Candidate: Moataz Bellah Mohamed Abdel FattahDegree of: Doctor of Philosophy
Department: Political Science
Title: ISLAM AND DEMOCRACY: AN EMPIRICAL EXAMINATION OF MUSLIMS' POLITICAL CULTURE
Friday, March 12, 2004, 2:30 pm - 5:00 pm
Committee:Dr. Jim Butterfield, Chair
This research question calls for empirical/behavioral methodological tools that bring into focus contemporary Muslims' attitudes rather than ancient jurists' contributions.
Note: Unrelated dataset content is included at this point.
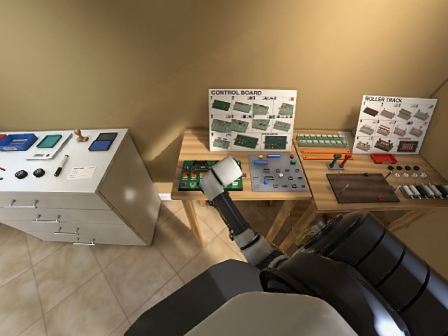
In other words, the dissertation shifts attention from ancient Islamic texts to contemporary Muslims' mindsets through written and web-bases surveys in 32 Muslim societies.
At the aggregate level, Muslim societies perplex with two types of sub-cultures: the culture of "dictator, but." and the culture of "democracy-as-a-must." The former is the sub-couture of two groups of Muslims: 1) Traditionalist Islamists who argue that a just autocratic ruler who abides by sharia/Islamic legislation and defends its tenets is the most legitimate ruler ever. 2) Autocratic secularists who argue in favor of a Hobbesenian ruler who maintains the state's sovereignty and defends it against its foreign enemies. In both cases, Muslims behave as rational actors who find that the advantages of having an autocratic ruler outweigh having a democratically elected one.
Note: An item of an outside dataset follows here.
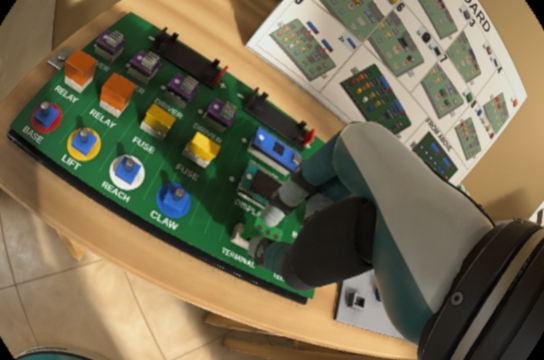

The "democracy-as-a-must" sub-culture is the one that is adopted by modernist Islamists and liberal secularists. Modernist Islamists find democracy consummating Islamic teachings that fight dictatorship and ensure pluralism in society. Liberal secularists find democracy as the core component of modernity that should be adopted on secular grounds.
At the individual level, the dissertation finds that Muslims are too heterogeneous to be studied in a lump-sum way of thinking. Not all secular Muslims are liberal and not all Islamists are anti-democracy. Some Muslim countries' political cultures are compatible with democracy while others are clear obstacles to democratization. Seemingly unrelated regression models suggest that socio-economic, demographic and cultural factors have different types of impact on Muslims' attitudes toward democratic hardware and software across societies.